EDIT: in the meantime it occurs to me that you could use the taxonManager to grab an instance of the HiearchicalTaxonomy type instead, using that HiearachicalTaxon.Id. It's the long way around but might let you move forward until I hear back from the team.

hope this is helpful!

Posted by Community Admin on 05-Apr-2012 00:00

AH JOSH!  You struck the nail on the head...It needed a cast to HierarchicalTaxon!

var subunits = ((HierarchicalTaxon)mfTaxa).Subtaxa;

Thanks much...the documentation and summary notes make it seem like the Taxon object itself is both flat and Hierachical since it has a Parent property.

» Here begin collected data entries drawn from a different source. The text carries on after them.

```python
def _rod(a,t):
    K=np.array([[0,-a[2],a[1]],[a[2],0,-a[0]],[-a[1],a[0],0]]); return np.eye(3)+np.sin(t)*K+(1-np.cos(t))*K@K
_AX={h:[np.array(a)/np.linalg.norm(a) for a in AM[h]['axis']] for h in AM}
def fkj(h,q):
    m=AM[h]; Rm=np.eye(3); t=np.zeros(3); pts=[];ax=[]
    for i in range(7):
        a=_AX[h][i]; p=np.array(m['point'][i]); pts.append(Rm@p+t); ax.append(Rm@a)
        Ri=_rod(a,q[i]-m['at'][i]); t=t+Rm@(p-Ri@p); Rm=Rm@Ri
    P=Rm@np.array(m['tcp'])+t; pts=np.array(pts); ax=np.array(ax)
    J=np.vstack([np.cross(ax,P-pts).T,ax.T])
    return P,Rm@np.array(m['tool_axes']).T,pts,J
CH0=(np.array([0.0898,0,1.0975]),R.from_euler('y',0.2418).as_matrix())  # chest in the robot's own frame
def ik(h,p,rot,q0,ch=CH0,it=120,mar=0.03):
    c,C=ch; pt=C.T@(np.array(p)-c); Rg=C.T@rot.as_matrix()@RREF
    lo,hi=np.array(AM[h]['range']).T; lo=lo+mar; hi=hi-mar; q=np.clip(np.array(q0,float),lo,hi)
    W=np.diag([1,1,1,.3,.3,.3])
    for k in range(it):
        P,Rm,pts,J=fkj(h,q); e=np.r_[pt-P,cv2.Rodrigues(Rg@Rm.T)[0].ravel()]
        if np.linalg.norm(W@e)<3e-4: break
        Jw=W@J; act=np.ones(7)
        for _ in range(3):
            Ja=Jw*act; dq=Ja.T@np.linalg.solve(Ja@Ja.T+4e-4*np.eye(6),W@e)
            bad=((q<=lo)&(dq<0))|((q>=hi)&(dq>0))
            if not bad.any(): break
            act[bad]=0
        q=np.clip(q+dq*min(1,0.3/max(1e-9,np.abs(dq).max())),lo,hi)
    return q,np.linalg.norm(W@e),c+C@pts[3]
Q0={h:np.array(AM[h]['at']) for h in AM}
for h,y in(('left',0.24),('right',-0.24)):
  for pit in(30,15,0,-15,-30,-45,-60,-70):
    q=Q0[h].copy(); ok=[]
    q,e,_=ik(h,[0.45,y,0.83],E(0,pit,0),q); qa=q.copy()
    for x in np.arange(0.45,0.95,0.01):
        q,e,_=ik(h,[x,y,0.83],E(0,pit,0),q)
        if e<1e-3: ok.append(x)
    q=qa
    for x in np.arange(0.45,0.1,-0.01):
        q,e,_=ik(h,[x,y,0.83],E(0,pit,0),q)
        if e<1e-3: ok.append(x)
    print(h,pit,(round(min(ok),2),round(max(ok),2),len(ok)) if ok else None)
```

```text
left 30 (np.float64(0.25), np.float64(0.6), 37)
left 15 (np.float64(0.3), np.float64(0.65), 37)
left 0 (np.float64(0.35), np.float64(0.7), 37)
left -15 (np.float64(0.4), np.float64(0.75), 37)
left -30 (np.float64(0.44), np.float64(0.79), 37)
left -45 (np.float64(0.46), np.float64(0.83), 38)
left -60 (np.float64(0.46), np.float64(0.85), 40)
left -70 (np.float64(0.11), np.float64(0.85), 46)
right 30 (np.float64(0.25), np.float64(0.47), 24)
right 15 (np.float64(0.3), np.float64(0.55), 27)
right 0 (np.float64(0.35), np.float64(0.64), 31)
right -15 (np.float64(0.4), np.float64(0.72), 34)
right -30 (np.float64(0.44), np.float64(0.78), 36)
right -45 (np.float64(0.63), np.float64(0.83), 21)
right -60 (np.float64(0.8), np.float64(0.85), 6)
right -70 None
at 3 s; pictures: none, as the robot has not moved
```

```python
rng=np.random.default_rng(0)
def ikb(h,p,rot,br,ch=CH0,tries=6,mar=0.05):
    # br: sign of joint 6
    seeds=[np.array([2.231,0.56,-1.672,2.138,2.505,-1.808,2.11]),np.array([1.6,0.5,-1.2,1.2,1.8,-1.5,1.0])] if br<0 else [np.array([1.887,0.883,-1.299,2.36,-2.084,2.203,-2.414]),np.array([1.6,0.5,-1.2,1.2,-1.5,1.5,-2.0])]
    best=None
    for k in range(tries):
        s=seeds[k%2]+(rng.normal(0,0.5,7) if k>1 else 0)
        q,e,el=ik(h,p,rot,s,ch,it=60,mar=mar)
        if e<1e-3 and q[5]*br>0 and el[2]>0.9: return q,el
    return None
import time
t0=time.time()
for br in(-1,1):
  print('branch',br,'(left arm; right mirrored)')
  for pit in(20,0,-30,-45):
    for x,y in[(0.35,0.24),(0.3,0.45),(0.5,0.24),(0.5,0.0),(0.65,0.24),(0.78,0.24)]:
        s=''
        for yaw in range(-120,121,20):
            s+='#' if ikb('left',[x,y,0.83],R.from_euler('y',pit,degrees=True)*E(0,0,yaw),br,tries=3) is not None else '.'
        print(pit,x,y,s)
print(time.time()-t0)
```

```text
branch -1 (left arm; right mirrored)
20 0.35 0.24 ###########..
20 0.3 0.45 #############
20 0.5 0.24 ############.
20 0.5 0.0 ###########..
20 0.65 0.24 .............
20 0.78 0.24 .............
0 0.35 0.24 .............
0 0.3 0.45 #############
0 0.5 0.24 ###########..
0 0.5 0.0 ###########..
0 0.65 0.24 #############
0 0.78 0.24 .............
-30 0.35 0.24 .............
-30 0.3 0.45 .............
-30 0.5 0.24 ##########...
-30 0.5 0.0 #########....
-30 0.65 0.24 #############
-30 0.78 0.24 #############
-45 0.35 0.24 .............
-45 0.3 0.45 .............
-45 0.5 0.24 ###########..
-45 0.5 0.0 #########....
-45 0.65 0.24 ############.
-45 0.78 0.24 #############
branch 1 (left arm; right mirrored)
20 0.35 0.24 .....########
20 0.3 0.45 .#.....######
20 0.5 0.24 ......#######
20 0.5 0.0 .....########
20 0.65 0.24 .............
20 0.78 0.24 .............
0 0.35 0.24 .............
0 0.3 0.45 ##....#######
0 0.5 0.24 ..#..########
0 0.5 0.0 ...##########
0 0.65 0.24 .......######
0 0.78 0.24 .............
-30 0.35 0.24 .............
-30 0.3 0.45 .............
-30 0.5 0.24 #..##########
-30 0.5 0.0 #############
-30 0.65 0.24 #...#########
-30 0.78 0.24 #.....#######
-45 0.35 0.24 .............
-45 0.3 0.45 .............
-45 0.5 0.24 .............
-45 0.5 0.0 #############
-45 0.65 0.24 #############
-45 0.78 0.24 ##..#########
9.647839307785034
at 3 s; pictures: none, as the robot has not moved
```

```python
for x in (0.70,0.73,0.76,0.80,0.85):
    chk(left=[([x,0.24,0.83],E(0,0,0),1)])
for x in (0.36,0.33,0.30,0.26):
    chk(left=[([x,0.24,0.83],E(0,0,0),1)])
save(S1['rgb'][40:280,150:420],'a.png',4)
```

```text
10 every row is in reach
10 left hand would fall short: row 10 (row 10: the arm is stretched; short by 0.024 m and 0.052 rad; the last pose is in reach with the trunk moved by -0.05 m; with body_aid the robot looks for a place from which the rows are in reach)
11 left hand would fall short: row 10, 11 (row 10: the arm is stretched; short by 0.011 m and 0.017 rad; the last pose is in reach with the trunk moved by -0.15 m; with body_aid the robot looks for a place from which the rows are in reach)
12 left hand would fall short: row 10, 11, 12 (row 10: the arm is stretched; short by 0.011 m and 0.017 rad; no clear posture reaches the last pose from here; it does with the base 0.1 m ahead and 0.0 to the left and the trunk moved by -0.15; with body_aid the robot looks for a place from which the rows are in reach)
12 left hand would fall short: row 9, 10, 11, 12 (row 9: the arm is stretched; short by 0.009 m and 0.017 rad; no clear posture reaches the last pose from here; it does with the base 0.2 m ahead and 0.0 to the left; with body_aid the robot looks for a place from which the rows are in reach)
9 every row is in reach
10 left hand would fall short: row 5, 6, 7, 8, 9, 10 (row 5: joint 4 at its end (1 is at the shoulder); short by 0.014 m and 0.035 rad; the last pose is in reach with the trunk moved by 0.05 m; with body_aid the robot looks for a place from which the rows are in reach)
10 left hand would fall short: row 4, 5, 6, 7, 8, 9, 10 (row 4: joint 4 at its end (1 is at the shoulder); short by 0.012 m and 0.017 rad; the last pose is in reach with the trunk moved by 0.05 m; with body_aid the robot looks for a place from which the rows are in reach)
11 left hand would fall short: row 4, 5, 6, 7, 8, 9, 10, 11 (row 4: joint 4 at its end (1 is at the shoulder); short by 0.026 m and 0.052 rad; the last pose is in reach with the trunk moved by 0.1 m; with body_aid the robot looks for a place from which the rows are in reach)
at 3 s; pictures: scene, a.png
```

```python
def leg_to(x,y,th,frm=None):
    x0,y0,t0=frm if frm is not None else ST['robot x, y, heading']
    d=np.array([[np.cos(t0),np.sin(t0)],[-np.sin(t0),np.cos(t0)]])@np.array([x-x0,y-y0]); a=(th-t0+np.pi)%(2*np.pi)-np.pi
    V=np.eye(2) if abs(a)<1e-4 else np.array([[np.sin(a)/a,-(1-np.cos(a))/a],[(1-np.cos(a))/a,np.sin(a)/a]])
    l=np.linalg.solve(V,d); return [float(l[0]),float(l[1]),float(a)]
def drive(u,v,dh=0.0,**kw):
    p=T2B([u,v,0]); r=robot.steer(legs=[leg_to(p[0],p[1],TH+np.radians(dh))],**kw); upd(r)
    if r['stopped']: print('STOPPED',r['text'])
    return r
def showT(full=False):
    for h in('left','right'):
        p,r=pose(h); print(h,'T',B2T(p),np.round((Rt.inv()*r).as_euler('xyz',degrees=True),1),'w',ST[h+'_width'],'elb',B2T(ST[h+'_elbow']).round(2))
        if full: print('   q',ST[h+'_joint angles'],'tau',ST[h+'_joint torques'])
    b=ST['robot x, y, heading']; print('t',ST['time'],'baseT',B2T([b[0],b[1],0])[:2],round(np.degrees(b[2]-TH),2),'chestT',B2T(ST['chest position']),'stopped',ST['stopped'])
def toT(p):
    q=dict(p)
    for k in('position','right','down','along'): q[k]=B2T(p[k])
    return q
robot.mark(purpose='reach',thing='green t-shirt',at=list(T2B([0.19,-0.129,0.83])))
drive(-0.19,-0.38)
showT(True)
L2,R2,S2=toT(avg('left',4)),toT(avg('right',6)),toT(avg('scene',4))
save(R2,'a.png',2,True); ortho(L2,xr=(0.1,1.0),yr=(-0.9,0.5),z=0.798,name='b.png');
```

Posted by Community Admin on 05-Apr-2012 00:00

So knowing that now...I'd love it if you guys just PLOPPED this into the core SF code :)  This is super handy as an extension...

public static class TaxonExtensions
    public static IEnumerable<HierarchicalTaxon> FlattenHierarchy(this HierarchicalTaxon parent)
    
        foreach (HierarchicalTaxon control in parent.Subtaxa)
        
            yield return control;
            foreach (HierarchicalTaxon descendant in control.FlattenHierarchy())
            
                yield return descendant;
            
        
    

Posted by Community Admin on 05-Apr-2012 00:00

I'm glad you got it worked out! strangely enough, it occred to me to suggest that you cast the Taxon to HierarchicalTaxon but I kept getting compile errors that the cast was invalid.

Turns out I was accidentally trying to cast to HiearchicalTaxonomy instead of Taxon, but you figured that out anyway :)

Posted by Community Admin on 05-Apr-2012 00:00

Did you try the extension method?

Posted by Community Admin on 06-Apr-2012 00:00

Doesn't even need to BE an extension method actually...but if it could be included that would be awesome since it helps facilitate .Contains Linq queries.  We're just being totally ignored on the topic :)

(not by you clearly)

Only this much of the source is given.